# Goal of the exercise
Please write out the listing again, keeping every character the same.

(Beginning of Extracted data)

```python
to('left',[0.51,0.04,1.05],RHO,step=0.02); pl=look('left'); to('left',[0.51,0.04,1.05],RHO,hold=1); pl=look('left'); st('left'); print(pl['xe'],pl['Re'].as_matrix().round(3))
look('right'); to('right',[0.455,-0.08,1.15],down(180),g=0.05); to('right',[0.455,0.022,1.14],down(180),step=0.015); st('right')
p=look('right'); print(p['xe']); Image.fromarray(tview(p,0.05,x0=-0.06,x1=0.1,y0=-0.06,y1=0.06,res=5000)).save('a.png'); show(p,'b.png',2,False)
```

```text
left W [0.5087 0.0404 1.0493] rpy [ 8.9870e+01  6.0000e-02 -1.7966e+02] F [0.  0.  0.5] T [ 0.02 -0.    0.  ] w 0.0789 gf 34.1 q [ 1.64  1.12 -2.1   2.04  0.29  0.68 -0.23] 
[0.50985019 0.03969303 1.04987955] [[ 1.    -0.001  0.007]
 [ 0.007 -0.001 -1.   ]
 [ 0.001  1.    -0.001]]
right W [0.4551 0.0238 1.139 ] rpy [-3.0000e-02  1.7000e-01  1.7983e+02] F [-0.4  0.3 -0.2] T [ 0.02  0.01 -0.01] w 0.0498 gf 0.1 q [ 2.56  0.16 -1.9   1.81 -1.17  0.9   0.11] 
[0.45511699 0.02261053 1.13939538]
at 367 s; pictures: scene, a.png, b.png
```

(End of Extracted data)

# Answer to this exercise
```python
to('left',[0.51,0.04,1.05],RHO,step=0.02); pl=look('left'); to('left',[0.51,0.04,1.05],RHO,hold=1); pl=look('left'); st('left'); print(pl['xe'],pl['Re'].as_matrix().round(3))
look('right'); to('right',[0.455,-0.08,1.15],down(180),g=0.05); to('right',[0.455,0.022,1.14],down(180),step=0.015); st('right')
p=look('right'); print(p['xe']); Image.fromarray(tview(p,0.05,x0=-0.06,x1=0.1,y0=-0.06,y1=0.06,res=5000)).save('a.png'); show(p,'b.png',2,False)
```

```text
left W [0.5087 0.0404 1.0493] rpy [ 8.9870e+01  6.0000e-02 -1.7966e+02] F [0.  0.  0.5] T [ 0.02 -0.    0.  ] w 0.0789 gf 34.1 q [ 1.64  1.12 -2.1   2.04  0.29  0.68 -0.23] 
[0.50985019 0.03969303 1.04987955] [[ 1.    -0.001  0.007]
 [ 0.007 -0.001 -1.   ]
 [ 0.001  1.    -0.001]]
right W [0.4551 0.0238 1.139 ] rpy [-3.0000e-02  1.7000e-01  1.7983e+02] F [-0.4  0.3 -0.2] T [ 0.02  0.01 -0.01] w 0.0498 gf 0.1 q [ 2.56  0.16 -1.9   1.81 -1.17  0.9   0.11] 
[0.45511699 0.02261053 1.13939538]
at 367 s; pictures: scene, a.png, b.png
```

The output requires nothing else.